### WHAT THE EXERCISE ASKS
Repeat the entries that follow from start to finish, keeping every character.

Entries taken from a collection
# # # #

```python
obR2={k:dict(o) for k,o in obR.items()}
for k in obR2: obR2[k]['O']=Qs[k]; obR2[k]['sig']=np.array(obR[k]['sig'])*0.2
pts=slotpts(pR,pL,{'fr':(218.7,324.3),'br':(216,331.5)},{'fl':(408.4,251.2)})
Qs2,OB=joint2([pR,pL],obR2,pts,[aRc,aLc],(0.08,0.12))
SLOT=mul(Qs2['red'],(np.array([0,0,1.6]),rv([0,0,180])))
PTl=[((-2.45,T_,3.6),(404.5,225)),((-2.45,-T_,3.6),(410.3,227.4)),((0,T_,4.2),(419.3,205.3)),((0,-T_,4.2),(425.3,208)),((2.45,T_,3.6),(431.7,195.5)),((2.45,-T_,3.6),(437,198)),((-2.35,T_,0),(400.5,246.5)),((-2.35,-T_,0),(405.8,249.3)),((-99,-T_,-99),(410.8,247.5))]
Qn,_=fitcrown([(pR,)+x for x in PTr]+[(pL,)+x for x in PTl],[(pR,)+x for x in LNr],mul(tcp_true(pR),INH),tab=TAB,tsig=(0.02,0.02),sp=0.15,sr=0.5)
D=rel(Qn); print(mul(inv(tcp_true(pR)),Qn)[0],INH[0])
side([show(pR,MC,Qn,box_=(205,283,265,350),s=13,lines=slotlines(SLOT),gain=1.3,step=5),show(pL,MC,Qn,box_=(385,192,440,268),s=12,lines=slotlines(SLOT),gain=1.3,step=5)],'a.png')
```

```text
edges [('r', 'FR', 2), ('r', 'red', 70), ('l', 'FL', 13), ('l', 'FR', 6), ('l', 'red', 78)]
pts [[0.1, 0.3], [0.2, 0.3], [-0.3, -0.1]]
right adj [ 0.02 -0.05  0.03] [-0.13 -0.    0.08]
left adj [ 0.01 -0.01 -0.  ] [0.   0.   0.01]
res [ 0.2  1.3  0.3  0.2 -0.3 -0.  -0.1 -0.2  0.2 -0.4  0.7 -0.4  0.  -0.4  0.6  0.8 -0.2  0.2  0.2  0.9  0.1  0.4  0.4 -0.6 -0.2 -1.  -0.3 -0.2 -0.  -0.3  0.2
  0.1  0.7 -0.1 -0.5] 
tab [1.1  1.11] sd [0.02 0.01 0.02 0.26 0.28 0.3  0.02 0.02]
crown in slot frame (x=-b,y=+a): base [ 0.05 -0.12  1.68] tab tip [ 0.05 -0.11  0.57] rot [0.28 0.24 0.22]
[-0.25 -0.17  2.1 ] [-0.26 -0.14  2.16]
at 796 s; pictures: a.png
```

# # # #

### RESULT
```python
obR2={k:dict(o) for k,o in obR.items()}
for k in obR2: obR2[k]['O']=Qs[k]; obR2[k]['sig']=np.array(obR[k]['sig'])*0.2
pts=slotpts(pR,pL,{'fr':(218.7,324.3),'br':(216,331.5)},{'fl':(408.4,251.2)})
Qs2,OB=joint2([pR,pL],obR2,pts,[aRc,aLc],(0.08,0.12))
SLOT=mul(Qs2['red'],(np.array([0,0,1.6]),rv([0,0,180])))
PTl=[((-2.45,T_,3.6),(404.5,225)),((-2.45,-T_,3.6),(410.3,227.4)),((0,T_,4.2),(419.3,205.3)),((0,-T_,4.2),(425.3,208)),((2.45,T_,3.6),(431.7,195.5)),((2.45,-T_,3.6),(437,198)),((-2.35,T_,0),(400.5,246.5)),((-2.35,-T_,0),(405.8,249.3)),((-99,-T_,-99),(410.8,247.5))]
Qn,_=fitcrown([(pR,)+x for x in PTr]+[(pL,)+x for x in PTl],[(pR,)+x for x in LNr],mul(tcp_true(pR),INH),tab=TAB,tsig=(0.02,0.02),sp=0.15,sr=0.5)
D=rel(Qn); print(mul(inv(tcp_true(pR)),Qn)[0],INH[0])
side([show(pR,MC,Qn,box_=(205,283,265,350),s=13,lines=slotlines(SLOT),gain=1.3,step=5),show(pL,MC,Qn,box_=(385,192,440,268),s=12,lines=slotlines(SLOT),gain=1.3,step=5)],'a.png')
```

```text
edges [('r', 'FR', 2), ('r', 'red', 70), ('l', 'FL', 13), ('l', 'FR', 6), ('l', 'red', 78)]
pts [[0.1, 0.3], [0.2, 0.3], [-0.3, -0.1]]
right adj [ 0.02 -0.05  0.03] [-0.13 -0.    0.08]
left adj [ 0.01 -0.01 -0.  ] [0.   0.   0.01]
res [ 0.2  1.3  0.3  0.2 -0.3 -0.  -0.1 -0.2  0.2 -0.4  0.7 -0.4  0.  -0.4  0.6  0.8 -0.2  0.2  0.2  0.9  0.1  0.4  0.4 -0.6 -0.2 -1.  -0.3 -0.2 -0.  -0.3  0.2
  0.1  0.7 -0.1 -0.5] 
tab [1.1  1.11] sd [0.02 0.01 0.02 0.26 0.28 0.3  0.02 0.02]
crown in slot frame (x=-b,y=+a): base [ 0.05 -0.12  1.68] tab tip [ 0.05 -0.11  0.57] rot [0.28 0.24 0.22]
[-0.25 -0.17  2.1 ] [-0.26 -0.14  2.16]
at 796 s; pictures: a.png
```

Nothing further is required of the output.